A Doença de Lyme é a infecção transmitida por carrapatos mais comum nos Estados Unidos e Europa, sendo causada pelo complexo Borrelia burgdorferi sensu lato. Nos EUA, a única espécie patogênica é B. burgdorferi sensu stricto, enquanto na Europa também são descritas B. garinii, B. afzelii e B. bavariensis.

A Doença de Lyme é a infecção transmitida por carrapatos mais comum nos Estados Unidos e Europa, sendo causada pelo complexo Borrelia burgdorferi sensu lato. Nos EUA, a única espécie patogênica é B. burgdorferi sensu stricto, enquanto na Europa também são descritas B. garinii, B. afzelii e B. bavariensis.

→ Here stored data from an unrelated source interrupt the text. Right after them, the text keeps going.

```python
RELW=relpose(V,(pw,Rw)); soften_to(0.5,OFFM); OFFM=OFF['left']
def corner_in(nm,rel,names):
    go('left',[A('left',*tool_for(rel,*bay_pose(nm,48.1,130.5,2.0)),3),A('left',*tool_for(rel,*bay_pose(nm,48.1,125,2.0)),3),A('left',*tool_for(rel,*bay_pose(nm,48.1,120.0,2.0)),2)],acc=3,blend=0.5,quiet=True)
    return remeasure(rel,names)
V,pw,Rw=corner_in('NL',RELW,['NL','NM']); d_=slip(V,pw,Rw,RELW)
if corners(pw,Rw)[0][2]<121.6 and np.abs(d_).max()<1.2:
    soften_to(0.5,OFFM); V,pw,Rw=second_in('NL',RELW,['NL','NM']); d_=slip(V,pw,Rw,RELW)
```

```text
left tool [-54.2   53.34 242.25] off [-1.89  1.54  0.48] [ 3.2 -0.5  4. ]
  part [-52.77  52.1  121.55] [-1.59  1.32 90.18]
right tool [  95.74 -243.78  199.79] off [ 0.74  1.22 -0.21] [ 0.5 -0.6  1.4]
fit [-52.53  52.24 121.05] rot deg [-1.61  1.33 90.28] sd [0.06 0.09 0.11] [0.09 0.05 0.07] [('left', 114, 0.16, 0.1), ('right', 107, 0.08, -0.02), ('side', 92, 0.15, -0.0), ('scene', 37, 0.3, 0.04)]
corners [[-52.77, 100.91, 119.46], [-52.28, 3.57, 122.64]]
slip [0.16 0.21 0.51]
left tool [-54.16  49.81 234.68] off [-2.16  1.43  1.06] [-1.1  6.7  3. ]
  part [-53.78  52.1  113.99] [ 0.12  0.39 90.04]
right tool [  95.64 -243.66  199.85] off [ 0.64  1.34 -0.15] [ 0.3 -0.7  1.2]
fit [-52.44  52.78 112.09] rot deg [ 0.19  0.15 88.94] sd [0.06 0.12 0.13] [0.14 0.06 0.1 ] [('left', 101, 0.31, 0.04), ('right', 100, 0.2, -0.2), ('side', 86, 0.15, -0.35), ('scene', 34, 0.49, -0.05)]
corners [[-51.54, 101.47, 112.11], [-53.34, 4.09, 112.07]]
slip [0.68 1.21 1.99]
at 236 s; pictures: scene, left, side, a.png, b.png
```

A doença foi descrita pela primeira vez em 1976 em Lyme, Connecticut, e é hoje responsável por 300.000 a 450.000 casos anuais nos EUA. A transmissão ocorre através de carrapatos do gênero Ixodes, com maior prevalência em regiões endêmicas dos EUA, como Nova Inglaterra, Meio-Atlântico, Wisconsin e Minnesota.

A infecção pode se manifestar de forma localizada, disseminada precoce ou tardia, com envolvimento cutâneo, neurológico, cardíaco e articular.

Microbiologia e Vetores

  • Agente etiológico: Borrelia burgdorferi (EUA) e B. garinii/B. afzelii (Europa).
  • Transmissão:
    • Ixodes scapularis: vetor na Costa Leste, Meio-Oeste e Atlântico.
    • Ixodes pacificus: vetor na Costa Oeste dos EUA.
  • Tempo de transmissão: requer ≥ 36-48 horas de fixação do carrapato.

Os carrapatos também podem transmitir Anaplasma phagocytophilum, Babesia spp., Borrelia miyamotoi e vírus Powassan.

Manifestações Clínicas

A infecção evolui em três fases clínicas, podendo progredir para envolvimento neurológico, cardíaco ou articular.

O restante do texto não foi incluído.